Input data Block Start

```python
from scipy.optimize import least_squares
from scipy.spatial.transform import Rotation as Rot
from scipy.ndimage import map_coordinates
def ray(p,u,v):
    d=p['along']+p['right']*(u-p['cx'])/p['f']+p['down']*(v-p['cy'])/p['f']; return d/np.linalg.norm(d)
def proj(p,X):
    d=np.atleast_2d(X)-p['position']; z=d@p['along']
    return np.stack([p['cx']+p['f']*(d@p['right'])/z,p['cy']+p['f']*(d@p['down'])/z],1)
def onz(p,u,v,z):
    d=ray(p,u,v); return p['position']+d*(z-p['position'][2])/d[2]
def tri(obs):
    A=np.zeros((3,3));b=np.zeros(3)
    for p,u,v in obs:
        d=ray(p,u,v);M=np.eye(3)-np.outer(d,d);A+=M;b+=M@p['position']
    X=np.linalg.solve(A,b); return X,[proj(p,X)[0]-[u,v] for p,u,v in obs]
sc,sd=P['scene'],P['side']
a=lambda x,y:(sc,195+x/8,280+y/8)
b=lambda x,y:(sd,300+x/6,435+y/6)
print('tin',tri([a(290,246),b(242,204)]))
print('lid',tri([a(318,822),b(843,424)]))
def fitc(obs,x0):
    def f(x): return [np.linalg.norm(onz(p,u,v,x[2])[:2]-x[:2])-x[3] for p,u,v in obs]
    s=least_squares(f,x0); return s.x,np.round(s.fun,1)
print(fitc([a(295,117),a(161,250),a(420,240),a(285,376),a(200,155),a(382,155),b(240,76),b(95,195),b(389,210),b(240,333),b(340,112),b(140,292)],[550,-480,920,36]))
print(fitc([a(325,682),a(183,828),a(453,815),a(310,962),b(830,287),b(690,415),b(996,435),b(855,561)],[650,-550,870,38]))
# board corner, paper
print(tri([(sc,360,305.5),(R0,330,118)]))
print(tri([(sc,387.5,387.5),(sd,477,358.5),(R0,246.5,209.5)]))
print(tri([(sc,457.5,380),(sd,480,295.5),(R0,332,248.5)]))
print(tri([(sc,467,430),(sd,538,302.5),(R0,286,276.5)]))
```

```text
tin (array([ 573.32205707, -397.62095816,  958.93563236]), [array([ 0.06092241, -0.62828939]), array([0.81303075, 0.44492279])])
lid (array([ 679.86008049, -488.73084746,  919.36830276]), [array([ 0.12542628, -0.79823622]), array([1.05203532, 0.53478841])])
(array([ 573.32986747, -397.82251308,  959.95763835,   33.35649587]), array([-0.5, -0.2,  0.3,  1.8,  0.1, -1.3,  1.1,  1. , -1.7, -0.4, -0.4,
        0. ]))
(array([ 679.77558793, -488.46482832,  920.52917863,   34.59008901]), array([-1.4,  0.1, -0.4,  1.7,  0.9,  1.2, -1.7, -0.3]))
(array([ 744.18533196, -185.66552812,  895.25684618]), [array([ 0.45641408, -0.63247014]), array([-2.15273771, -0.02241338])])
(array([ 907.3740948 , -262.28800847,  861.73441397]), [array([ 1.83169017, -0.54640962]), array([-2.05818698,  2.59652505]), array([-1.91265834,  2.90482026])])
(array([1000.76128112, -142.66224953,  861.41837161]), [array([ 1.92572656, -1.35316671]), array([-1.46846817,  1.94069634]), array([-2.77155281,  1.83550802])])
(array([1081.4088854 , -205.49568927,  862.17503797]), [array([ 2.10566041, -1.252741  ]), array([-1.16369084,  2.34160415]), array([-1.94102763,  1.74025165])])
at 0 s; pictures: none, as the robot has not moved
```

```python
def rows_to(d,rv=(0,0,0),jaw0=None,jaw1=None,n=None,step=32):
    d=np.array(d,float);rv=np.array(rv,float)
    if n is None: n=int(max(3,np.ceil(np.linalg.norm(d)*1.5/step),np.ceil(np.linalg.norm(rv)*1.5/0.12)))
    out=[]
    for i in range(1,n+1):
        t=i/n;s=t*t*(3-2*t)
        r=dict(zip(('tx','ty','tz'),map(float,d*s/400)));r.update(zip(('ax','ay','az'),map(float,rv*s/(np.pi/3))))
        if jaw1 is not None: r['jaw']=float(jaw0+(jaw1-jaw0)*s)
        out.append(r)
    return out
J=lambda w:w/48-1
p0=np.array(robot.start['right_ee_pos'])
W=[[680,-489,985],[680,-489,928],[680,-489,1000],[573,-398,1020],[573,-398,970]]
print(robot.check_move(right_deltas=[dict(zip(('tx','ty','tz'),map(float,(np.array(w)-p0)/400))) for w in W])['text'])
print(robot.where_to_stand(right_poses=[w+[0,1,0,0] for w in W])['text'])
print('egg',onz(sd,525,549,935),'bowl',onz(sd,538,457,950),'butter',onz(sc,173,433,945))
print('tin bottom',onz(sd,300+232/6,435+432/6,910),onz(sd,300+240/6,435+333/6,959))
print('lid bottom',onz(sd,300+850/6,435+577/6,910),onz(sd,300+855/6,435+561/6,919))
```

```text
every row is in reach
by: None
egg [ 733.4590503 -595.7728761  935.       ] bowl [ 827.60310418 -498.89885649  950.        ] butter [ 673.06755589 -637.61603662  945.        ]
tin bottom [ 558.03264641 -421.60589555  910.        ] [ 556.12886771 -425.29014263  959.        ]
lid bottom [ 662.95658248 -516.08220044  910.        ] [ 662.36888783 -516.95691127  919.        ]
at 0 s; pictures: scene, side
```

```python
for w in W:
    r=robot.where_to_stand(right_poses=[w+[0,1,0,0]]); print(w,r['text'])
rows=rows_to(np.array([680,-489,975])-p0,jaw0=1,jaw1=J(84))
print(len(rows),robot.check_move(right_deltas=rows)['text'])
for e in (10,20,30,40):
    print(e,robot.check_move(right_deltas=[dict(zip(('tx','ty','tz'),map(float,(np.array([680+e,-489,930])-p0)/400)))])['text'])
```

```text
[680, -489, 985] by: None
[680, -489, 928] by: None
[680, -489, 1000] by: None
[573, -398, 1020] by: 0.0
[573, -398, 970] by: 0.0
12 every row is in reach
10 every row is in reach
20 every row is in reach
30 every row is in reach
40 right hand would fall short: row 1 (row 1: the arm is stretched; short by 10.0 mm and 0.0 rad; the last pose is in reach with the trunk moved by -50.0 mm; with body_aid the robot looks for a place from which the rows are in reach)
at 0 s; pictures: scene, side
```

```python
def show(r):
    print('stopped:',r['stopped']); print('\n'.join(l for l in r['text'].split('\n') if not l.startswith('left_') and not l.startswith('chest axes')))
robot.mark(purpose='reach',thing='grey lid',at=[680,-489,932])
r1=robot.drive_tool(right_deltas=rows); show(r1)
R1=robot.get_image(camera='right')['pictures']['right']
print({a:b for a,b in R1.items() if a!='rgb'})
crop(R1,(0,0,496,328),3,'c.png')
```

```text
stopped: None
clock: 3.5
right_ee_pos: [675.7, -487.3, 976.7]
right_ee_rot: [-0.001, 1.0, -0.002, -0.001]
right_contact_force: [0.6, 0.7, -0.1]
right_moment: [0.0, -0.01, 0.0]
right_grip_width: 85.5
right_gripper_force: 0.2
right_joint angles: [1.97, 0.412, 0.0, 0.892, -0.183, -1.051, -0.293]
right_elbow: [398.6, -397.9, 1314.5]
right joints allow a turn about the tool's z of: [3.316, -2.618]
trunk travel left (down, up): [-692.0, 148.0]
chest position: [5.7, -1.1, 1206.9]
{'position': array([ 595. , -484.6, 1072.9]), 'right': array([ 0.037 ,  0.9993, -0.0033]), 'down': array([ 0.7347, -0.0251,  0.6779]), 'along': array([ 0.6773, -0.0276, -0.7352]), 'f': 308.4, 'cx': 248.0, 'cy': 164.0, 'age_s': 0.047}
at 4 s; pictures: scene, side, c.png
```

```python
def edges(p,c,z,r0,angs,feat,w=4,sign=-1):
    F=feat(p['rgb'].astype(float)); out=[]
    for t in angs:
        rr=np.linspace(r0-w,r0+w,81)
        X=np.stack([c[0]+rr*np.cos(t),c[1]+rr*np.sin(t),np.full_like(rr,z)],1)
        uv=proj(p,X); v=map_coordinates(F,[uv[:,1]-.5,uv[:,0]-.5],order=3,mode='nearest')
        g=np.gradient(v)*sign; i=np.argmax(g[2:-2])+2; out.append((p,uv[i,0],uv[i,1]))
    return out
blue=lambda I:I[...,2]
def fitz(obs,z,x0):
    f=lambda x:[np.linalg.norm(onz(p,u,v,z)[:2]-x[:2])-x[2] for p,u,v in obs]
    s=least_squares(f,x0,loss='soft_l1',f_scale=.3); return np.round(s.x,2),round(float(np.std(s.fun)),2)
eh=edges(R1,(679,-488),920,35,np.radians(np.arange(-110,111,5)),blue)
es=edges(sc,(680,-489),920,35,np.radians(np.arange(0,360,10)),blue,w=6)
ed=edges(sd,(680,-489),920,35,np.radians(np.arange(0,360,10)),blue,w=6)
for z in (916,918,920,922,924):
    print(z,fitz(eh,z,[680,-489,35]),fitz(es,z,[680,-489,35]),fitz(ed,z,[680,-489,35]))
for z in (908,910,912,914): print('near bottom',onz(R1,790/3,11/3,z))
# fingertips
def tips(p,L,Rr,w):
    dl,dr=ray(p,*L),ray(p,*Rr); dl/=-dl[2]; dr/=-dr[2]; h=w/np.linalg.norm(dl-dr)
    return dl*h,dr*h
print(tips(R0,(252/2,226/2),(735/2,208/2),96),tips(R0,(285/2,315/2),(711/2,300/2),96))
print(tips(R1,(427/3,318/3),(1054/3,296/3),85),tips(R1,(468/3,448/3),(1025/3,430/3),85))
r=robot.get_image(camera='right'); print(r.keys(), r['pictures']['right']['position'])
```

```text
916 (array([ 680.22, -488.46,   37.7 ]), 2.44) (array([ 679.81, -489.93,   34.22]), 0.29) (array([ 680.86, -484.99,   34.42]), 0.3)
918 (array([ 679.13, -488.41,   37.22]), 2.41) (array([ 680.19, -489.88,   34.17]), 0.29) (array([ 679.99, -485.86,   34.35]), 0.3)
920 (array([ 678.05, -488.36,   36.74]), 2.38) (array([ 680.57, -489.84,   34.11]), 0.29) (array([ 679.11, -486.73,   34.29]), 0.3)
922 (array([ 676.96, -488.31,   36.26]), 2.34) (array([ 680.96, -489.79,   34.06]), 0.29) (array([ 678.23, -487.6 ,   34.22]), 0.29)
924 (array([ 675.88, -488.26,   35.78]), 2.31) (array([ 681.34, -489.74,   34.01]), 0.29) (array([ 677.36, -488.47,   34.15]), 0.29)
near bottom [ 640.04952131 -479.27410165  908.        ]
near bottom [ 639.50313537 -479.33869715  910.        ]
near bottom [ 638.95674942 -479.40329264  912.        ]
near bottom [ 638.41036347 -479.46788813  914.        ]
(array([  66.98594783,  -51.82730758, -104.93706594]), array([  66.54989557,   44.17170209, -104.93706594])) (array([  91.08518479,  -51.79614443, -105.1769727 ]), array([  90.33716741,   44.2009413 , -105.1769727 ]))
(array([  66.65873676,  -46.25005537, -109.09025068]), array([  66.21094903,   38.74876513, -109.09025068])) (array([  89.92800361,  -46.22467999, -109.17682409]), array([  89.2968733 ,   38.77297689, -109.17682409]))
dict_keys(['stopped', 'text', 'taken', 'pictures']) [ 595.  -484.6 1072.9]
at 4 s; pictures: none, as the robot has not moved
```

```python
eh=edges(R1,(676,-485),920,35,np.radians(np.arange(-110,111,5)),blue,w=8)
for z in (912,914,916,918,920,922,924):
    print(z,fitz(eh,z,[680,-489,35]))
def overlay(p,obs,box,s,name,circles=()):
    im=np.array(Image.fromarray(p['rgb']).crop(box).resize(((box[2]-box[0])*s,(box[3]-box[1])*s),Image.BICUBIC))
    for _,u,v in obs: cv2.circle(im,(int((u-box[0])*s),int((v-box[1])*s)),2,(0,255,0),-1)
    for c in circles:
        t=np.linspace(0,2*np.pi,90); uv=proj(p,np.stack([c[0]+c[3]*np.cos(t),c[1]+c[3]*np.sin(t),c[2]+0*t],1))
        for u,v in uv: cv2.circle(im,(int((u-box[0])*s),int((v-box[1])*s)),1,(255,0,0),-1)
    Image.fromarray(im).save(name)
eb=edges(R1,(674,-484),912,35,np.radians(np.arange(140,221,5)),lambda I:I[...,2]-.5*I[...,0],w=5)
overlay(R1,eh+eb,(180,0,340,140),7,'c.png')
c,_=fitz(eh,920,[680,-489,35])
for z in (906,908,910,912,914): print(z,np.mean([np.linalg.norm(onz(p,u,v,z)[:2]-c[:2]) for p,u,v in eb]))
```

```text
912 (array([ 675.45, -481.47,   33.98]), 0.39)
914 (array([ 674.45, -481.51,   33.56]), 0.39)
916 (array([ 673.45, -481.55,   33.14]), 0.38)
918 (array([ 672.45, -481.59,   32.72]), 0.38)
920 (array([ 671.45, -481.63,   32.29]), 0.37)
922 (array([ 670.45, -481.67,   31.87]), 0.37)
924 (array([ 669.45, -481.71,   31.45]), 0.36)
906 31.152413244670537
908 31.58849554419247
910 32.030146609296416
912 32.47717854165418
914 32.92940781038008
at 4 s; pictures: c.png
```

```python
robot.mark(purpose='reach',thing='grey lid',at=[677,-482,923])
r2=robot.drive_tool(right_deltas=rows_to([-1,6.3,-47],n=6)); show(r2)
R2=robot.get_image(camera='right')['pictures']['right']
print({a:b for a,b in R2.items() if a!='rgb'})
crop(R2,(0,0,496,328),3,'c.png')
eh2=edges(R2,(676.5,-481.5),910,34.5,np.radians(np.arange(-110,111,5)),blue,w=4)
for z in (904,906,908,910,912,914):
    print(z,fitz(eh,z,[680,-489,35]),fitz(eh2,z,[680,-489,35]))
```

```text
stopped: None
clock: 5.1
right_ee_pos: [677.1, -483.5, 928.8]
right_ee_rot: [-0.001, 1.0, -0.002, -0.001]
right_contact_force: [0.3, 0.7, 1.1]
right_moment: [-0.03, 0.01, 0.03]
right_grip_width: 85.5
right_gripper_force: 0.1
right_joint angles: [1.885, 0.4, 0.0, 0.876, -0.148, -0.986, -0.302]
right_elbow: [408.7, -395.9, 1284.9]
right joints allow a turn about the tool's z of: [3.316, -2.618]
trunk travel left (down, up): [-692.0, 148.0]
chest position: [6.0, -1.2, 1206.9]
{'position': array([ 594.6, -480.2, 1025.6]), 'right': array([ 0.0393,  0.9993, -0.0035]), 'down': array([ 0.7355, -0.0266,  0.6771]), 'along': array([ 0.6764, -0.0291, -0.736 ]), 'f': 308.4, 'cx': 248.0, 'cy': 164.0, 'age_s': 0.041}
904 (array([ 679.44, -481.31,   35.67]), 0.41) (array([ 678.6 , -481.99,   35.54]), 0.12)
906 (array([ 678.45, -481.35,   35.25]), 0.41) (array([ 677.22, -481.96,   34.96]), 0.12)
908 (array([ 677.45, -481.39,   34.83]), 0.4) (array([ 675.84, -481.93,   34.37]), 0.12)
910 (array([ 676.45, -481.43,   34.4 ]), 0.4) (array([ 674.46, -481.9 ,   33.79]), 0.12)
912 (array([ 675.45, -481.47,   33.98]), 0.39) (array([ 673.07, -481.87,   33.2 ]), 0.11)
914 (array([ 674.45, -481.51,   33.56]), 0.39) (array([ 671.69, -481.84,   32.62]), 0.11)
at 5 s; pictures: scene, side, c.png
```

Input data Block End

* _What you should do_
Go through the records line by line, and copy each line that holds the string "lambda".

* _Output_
a=lambda x,y:(sc,195+x/8,280+y/8)
b=lambda x,y:(sd,300+x/6,435+y/6)
J=lambda w:w/48-1
blue=lambda I:I[...,2]
    f=lambda x:[np.linalg.norm(onz(p,u,v,z)[:2]-x[:2])-x[2] for p,u,v in obs]
eb=edges(R1,(674,-484),912,35,np.radians(np.arange(140,221,5)),lambda I:I[...,2]-.5*I[...,0],w=5)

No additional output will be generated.